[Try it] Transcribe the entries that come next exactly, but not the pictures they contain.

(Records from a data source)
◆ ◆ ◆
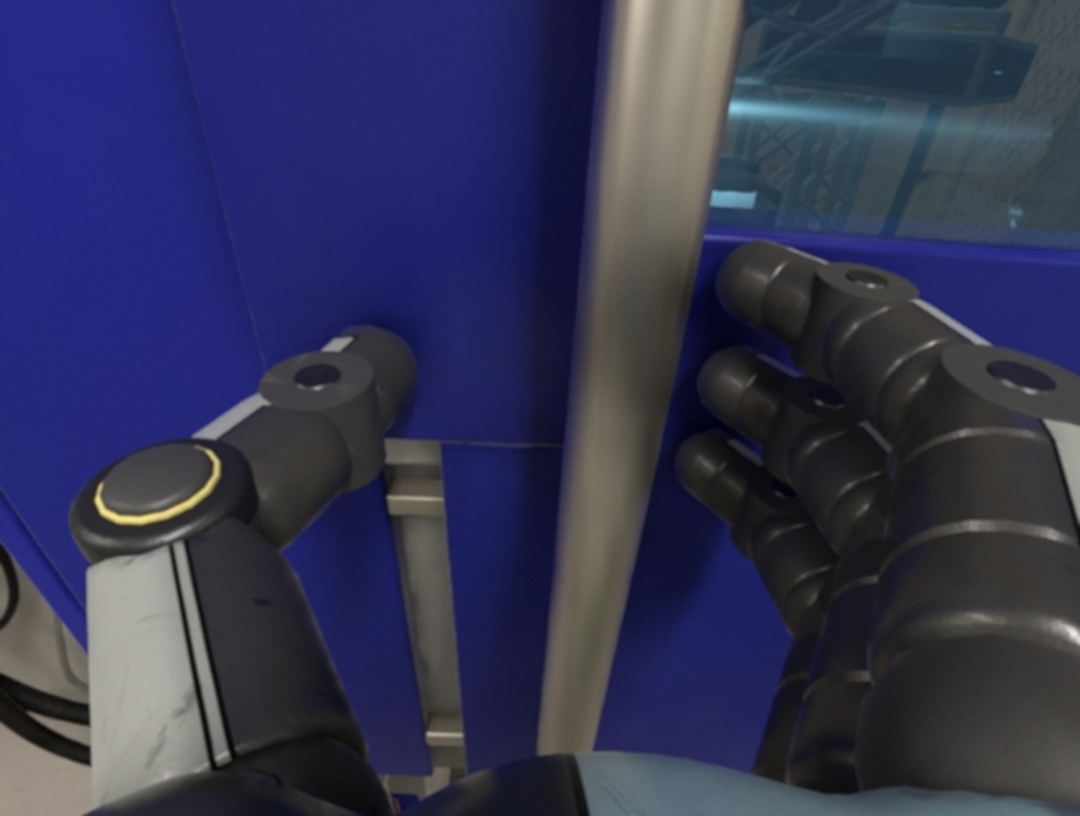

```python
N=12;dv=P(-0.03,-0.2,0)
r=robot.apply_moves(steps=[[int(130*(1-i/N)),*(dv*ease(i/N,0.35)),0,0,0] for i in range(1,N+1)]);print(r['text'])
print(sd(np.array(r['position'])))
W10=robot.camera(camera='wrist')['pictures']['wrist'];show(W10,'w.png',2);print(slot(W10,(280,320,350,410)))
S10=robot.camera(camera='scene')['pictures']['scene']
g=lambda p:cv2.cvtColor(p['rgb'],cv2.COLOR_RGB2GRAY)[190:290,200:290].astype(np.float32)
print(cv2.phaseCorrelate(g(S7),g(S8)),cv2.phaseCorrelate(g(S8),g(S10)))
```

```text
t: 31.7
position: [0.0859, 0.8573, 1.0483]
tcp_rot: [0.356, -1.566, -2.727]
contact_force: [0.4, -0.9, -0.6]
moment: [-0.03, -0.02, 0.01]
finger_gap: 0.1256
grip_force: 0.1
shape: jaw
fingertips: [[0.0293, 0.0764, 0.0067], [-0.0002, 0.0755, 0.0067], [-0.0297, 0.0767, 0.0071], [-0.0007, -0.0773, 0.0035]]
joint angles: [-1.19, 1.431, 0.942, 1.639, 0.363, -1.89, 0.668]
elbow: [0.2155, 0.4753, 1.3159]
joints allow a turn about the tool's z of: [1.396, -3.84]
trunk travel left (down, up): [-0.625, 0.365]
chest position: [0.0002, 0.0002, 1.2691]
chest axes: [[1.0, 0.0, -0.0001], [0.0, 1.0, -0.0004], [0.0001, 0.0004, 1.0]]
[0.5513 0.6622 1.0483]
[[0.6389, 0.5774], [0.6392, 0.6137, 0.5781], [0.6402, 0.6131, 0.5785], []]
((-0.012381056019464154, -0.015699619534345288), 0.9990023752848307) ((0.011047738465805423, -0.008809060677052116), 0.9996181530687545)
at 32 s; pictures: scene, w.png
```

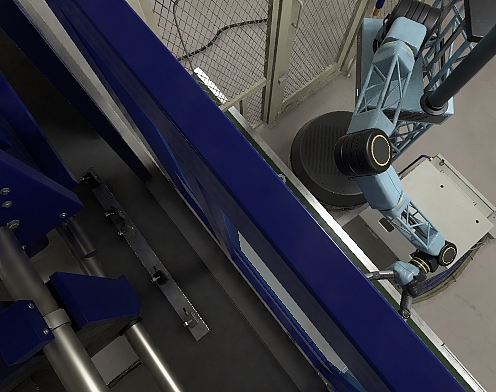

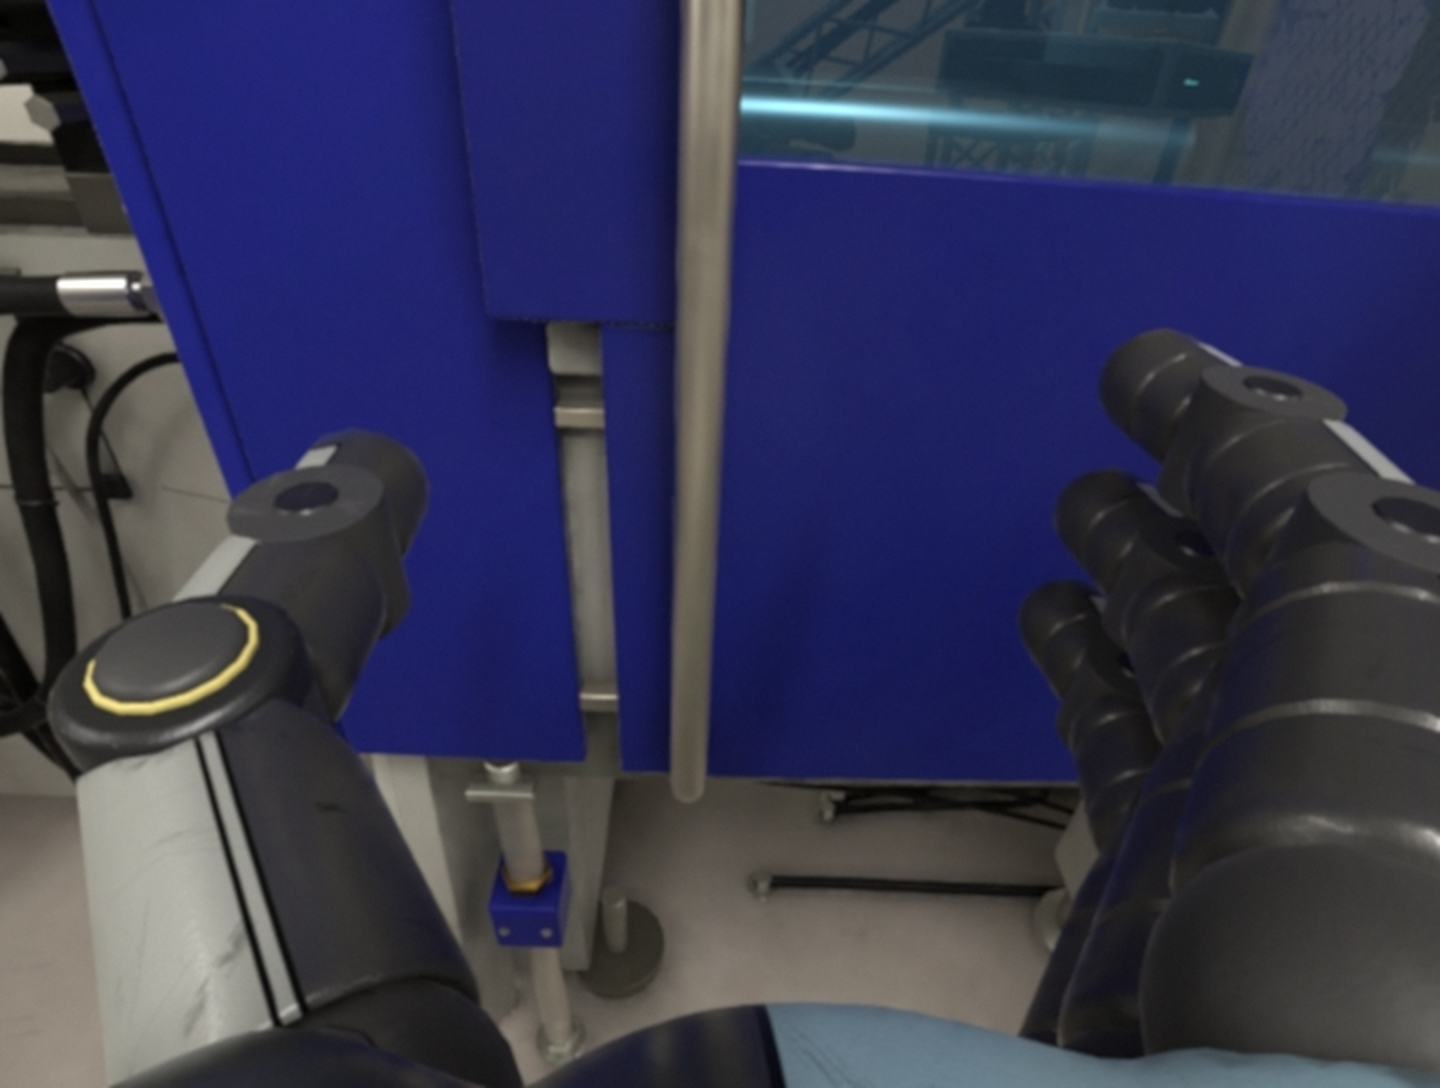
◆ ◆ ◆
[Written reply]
```python
N=12;dv=P(-0.03,-0.2,0)
r=robot.apply_moves(steps=[[int(130*(1-i/N)),*(dv*ease(i/N,0.35)),0,0,0] for i in range(1,N+1)]);print(r['text'])
print(sd(np.array(r['position'])))
W10=robot.camera(camera='wrist')['pictures']['wrist'];show(W10,'w.png',2);print(slot(W10,(280,320,350,410)))
S10=robot.camera(camera='scene')['pictures']['scene']
g=lambda p:cv2.cvtColor(p['rgb'],cv2.COLOR_RGB2GRAY)[190:290,200:290].astype(np.float32)
print(cv2.phaseCorrelate(g(S7),g(S8)),cv2.phaseCorrelate(g(S8),g(S10)))
```

```text
t: 31.7
position: [0.0859, 0.8573, 1.0483]
tcp_rot: [0.356, -1.566, -2.727]
contact_force: [0.4, -0.9, -0.6]
moment: [-0.03, -0.02, 0.01]
finger_gap: 0.1256
grip_force: 0.1
shape: jaw
fingertips: [[0.0293, 0.0764, 0.0067], [-0.0002, 0.0755, 0.0067], [-0.0297, 0.0767, 0.0071], [-0.0007, -0.0773, 0.0035]]
joint angles: [-1.19, 1.431, 0.942, 1.639, 0.363, -1.89, 0.668]
elbow: [0.2155, 0.4753, 1.3159]
joints allow a turn about the tool's z of: [1.396, -3.84]
trunk travel left (down, up): [-0.625, 0.365]
chest position: [0.0002, 0.0002, 1.2691]
chest axes: [[1.0, 0.0, -0.0001], [0.0, 1.0, -0.0004], [0.0001, 0.0004, 1.0]]
[0.5513 0.6622 1.0483]
[[0.6389, 0.5774], [0.6392, 0.6137, 0.5781], [0.6402, 0.6131, 0.5785], []]
((-0.012381056019464154, -0.015699619534345288), 0.9990023752848307) ((0.011047738465805423, -0.008809060677052116), 0.9996181530687545)
at 32 s; pictures: scene, w.png
```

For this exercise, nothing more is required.